Thanks to Green Bay's impotent offense and defense, I was able last night to catch up on some reading.
I first finished The Cube and the Cathedral by George Weigel. For anyone who hasn't read a Weigel book, I suggest you do so: his prose is smooth and accessible making for an efficient read. In brief, this particular book is a collection of essays in which Weigel explores the current cultural crisis afflicting the West. This crisis is 'best' embodied in the dramatic decline of birth rates in Western Europe, an increasing democratic deficit, and an ahistorical understanding of Europe's philosophical roots. For Weigel, these are the symptoms of Western Europe's surgical removal of Christianity from its public philosophy. Radical laicism in Europe, which to me seems to share the same goals as the radical secularism of North America, has stripped an entire society of its historical, Christian roots. Exemplified especially by recent developments within the EU, most especially during the drafting of the now failed European Constitutional Treaty, the elite circles of Europe are dominated by the philosophy that Christianity is necessarily divisive and primitive, and that it must be sacrificed for the future health of Europe. Ironically, says Weigel, while most of Europe's leaders trumpet this belief, the continent, in fact the whole of Western European culture is decaying at such a rapid pace that there may well be no Europe in 50 years as we know it today. Thus enter Christianity. For Weigel, and most Catholics I might add, Christianity offers the sound philosophical and moral base any culture requires to survive. By cutting off people from Christianity, European leaders deprive them of the very basis of their own understanding of human rights, democracy, and the social welfare state. Obviously, a tree doesn't grow without its roots. Weigel ends the book by discussing the probable future of Europe, which he narrows down to three alternatives. I won't spoil it any further.

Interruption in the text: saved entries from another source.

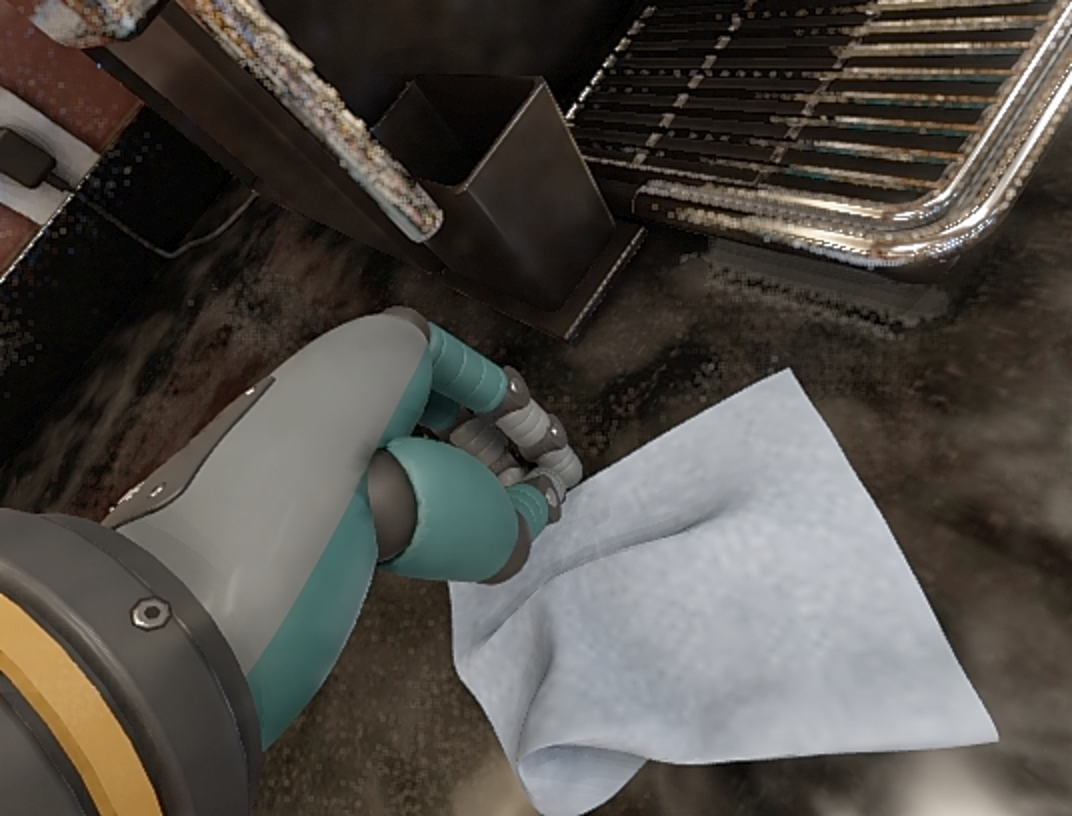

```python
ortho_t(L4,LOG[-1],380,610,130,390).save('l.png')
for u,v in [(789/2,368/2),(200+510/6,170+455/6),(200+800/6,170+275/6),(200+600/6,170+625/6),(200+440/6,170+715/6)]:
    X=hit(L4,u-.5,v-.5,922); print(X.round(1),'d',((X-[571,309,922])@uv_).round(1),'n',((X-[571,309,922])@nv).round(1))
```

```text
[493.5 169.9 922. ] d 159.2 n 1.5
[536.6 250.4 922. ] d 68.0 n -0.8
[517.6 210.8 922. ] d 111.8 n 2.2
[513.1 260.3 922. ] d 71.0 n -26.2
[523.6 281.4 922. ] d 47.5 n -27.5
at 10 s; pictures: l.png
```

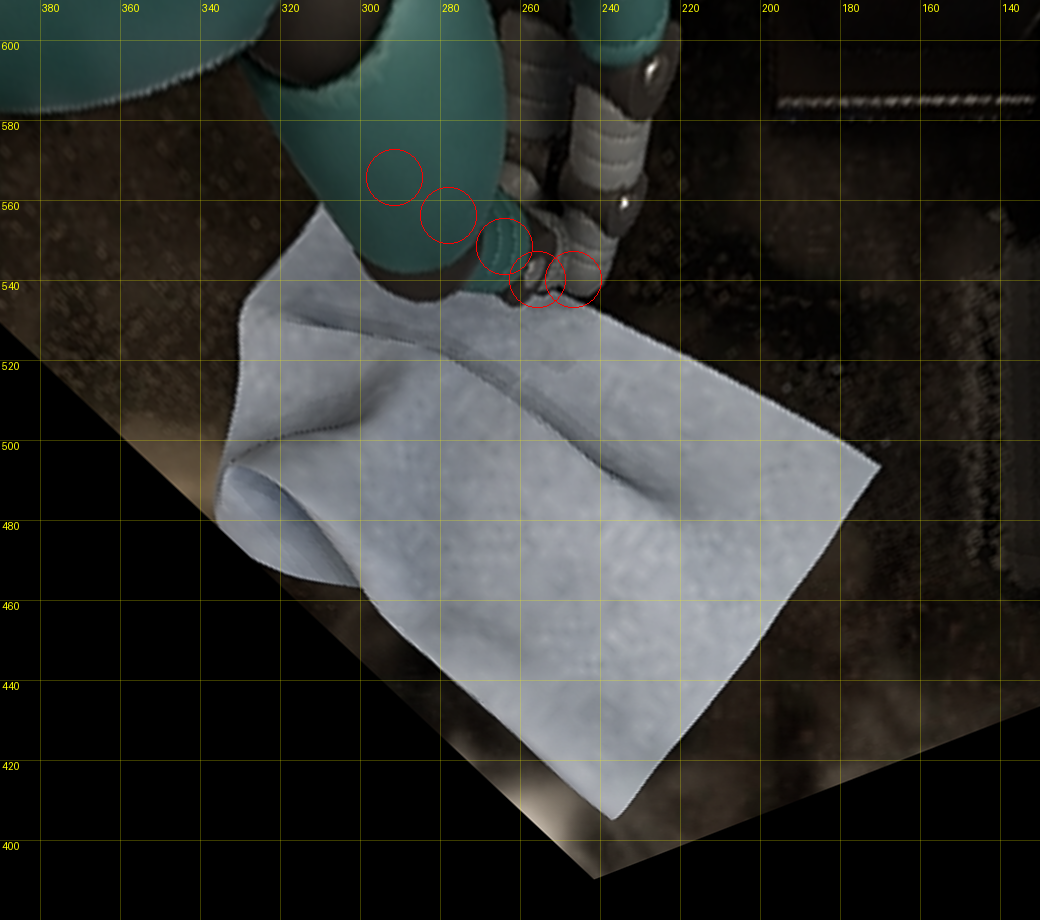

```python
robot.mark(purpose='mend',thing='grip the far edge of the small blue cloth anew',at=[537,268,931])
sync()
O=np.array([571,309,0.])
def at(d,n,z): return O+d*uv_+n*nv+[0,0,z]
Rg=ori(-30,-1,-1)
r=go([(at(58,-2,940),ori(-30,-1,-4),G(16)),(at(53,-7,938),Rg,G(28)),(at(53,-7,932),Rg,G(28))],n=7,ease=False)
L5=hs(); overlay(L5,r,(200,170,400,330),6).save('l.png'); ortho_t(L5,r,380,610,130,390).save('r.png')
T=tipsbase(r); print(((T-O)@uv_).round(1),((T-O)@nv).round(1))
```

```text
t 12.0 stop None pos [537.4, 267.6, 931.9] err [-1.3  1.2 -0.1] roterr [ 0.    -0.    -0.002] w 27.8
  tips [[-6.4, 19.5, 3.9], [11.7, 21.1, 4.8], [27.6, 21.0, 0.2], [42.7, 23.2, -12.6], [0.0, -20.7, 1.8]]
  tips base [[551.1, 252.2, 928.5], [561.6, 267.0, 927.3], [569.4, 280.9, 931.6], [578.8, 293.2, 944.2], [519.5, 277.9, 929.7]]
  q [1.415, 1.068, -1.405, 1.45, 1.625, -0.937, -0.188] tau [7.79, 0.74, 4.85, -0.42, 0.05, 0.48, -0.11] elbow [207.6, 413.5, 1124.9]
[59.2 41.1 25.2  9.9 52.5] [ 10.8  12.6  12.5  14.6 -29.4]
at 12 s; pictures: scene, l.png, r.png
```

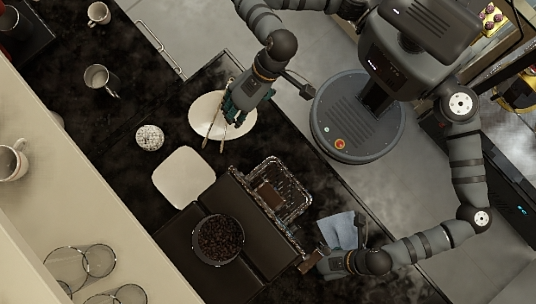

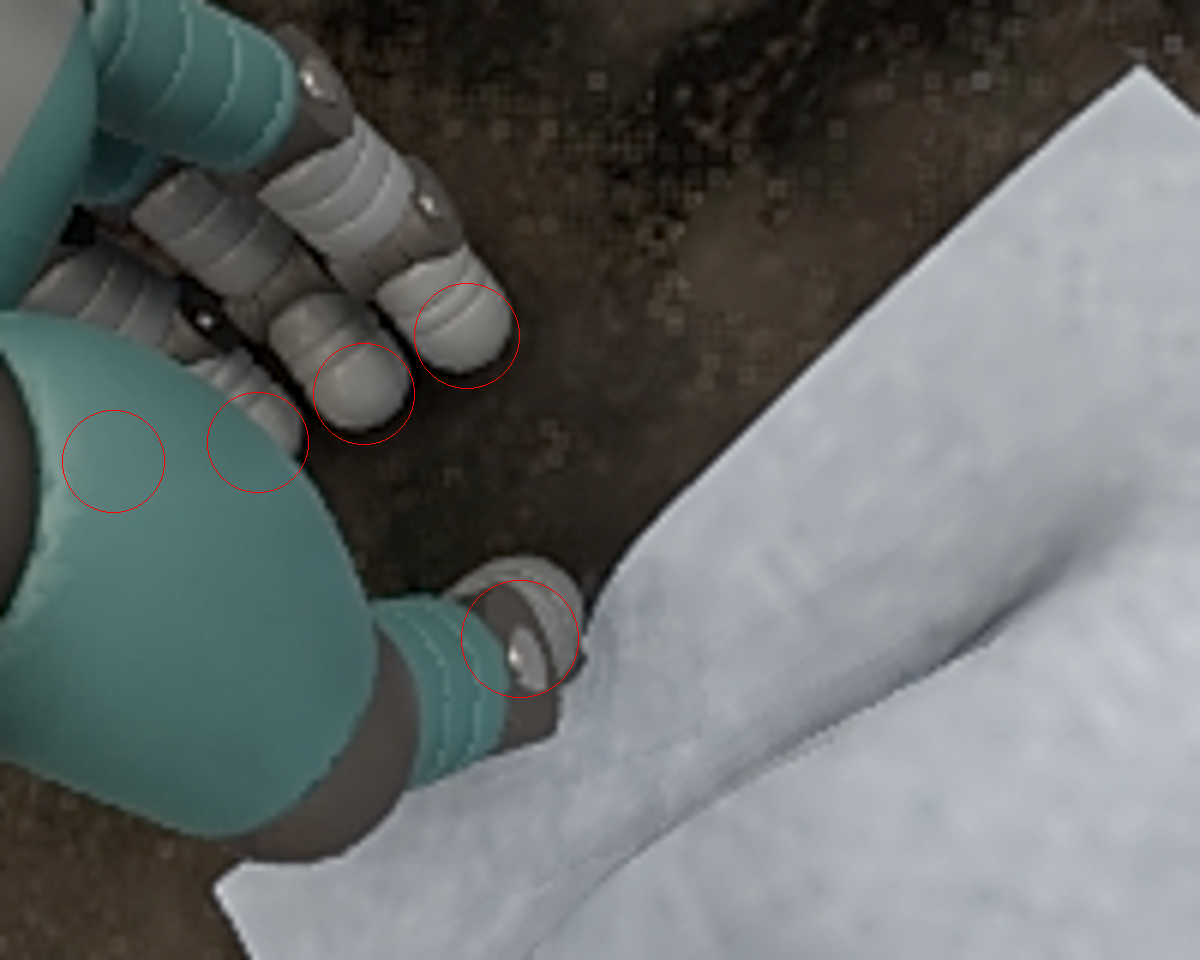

I then proceeded to finish off Rabbi David Dalin's The Myth of Hitler's Pope. It's popular assumption these days that the Catholic Church did nothing during World War 2 to stop the Holocaust/Shoah of 6 million Jews. James Carroll, John Cromwell (pre-repentance), David Goldhagen, Susan Zucotti, and Garry Wills have all made a tidy living recently off slamming Pope Pius XII, alleging a connection between the murderous Nazi persecution of Europe's Jewry and the Roman Pontiff. Dalin, like Rychlak, Doino and a host of others, debunks these allegations en masse. Drawing from primary sources, Dalin shows that every single claim made against Pope Pius XII is false, indeed baseless. In doing so, he exposes a rather depressing tendency of the liberal media to uncritically accept any claim made against Pope Pius XII. As it turns out, virtually all of the allegations are based upon secondary, and usually unsubstantiated, sources - typically interviews and anecdotes. Critics of the Catholic Church, according to Dalin, ignore the massive amount of primary literature which exonerates rather than implicates Pius XII. For Dalin, such ignorance is not innocent. He charges Carroll et al., with attacking the Pope simply because they harbour resentment toward the Catholic Church's teaching. Coming from a Jew, this is a serious claim. Dalin concludes by examining current trends of anti-Semitism and their relation to anti-Catholicism. As it turns out, it is not within Christendom that anti-Semitism is rife, but within Islam. The governments of Egypt and Saudi Arabia produce millions of pages of anti-Jewish propaganda every year, while several Islamic leaders have made public their hatred toward Jews. Dalin fears that anti-Semitism is endemic to Islam because of several passages within the Koran which explicitly attack and denounce Jews. This leads Islamic scholars to accept otherwise false claims, such as those envinced by the phony conspiracy book The Protocols of the Elders of Zion, as true. Troubling stuff.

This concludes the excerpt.